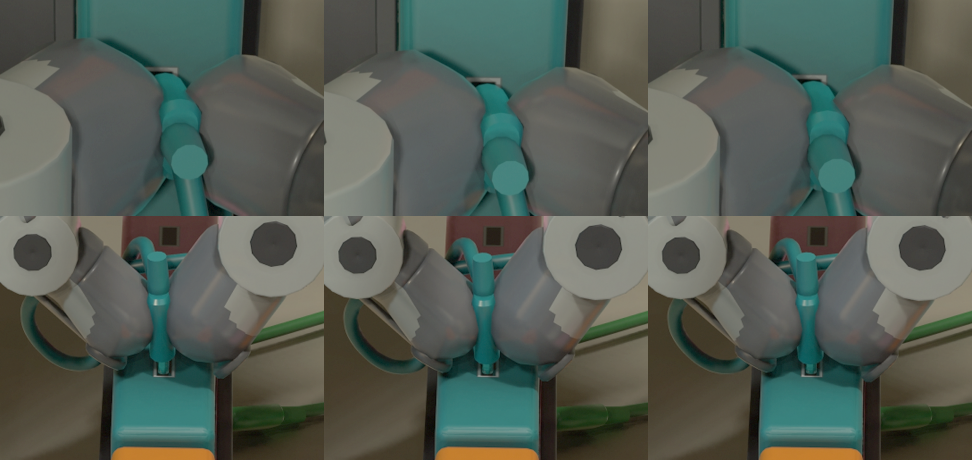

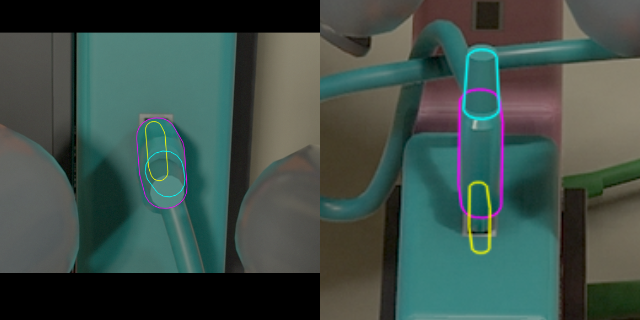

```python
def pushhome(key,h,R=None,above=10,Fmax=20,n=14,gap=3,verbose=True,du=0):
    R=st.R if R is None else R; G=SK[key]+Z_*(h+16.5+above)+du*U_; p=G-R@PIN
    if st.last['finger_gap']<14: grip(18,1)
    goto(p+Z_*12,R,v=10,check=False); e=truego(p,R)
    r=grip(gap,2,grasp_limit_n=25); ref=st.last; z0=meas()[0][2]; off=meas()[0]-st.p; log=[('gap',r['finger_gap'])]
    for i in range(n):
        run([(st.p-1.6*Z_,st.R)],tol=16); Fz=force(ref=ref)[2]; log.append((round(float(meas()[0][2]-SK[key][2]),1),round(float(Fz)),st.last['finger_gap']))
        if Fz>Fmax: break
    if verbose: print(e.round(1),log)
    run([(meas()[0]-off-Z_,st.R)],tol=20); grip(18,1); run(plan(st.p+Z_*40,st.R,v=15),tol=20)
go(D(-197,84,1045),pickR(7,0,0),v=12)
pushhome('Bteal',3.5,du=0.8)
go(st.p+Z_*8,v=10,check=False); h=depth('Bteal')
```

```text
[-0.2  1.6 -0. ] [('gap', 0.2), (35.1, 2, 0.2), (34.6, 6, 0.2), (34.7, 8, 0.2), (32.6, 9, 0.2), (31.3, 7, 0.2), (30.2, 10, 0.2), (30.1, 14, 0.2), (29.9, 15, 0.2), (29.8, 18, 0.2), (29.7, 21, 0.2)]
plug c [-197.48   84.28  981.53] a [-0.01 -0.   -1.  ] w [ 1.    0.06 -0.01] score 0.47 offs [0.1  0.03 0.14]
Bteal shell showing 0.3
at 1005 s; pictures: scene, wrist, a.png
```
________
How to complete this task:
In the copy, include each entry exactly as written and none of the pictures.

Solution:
```python
def pushhome(key,h,R=None,above=10,Fmax=20,n=14,gap=3,verbose=True,du=0):
    R=st.R if R is None else R; G=SK[key]+Z_*(h+16.5+above)+du*U_; p=G-R@PIN
    if st.last['finger_gap']<14: grip(18,1)
    goto(p+Z_*12,R,v=10,check=False); e=truego(p,R)
    r=grip(gap,2,grasp_limit_n=25); ref=st.last; z0=meas()[0][2]; off=meas()[0]-st.p; log=[('gap',r['finger_gap'])]
    for i in range(n):
        run([(st.p-1.6*Z_,st.R)],tol=16); Fz=force(ref=ref)[2]; log.append((round(float(meas()[0][2]-SK[key][2]),1),round(float(Fz)),st.last['finger_gap']))
        if Fz>Fmax: break
    if verbose: print(e.round(1),log)
    run([(meas()[0]-off-Z_,st.R)],tol=20); grip(18,1); run(plan(st.p+Z_*40,st.R,v=15),tol=20)
go(D(-197,84,1045),pickR(7,0,0),v=12)
pushhome('Bteal',3.5,du=0.8)
go(st.p+Z_*8,v=10,check=False); h=depth('Bteal')
```

```text
[-0.2  1.6 -0. ] [('gap', 0.2), (35.1, 2, 0.2), (34.6, 6, 0.2), (34.7, 8, 0.2), (32.6, 9, 0.2), (31.3, 7, 0.2), (30.2, 10, 0.2), (30.1, 14, 0.2), (29.9, 15, 0.2), (29.8, 18, 0.2), (29.7, 21, 0.2)]
plug c [-197.48   84.28  981.53] a [-0.01 -0.   -1.  ] w [ 1.    0.06 -0.01] score 0.47 offs [0.1  0.03 0.14]
Bteal shell showing 0.3
at 1005 s; pictures: scene, wrist, a.png
```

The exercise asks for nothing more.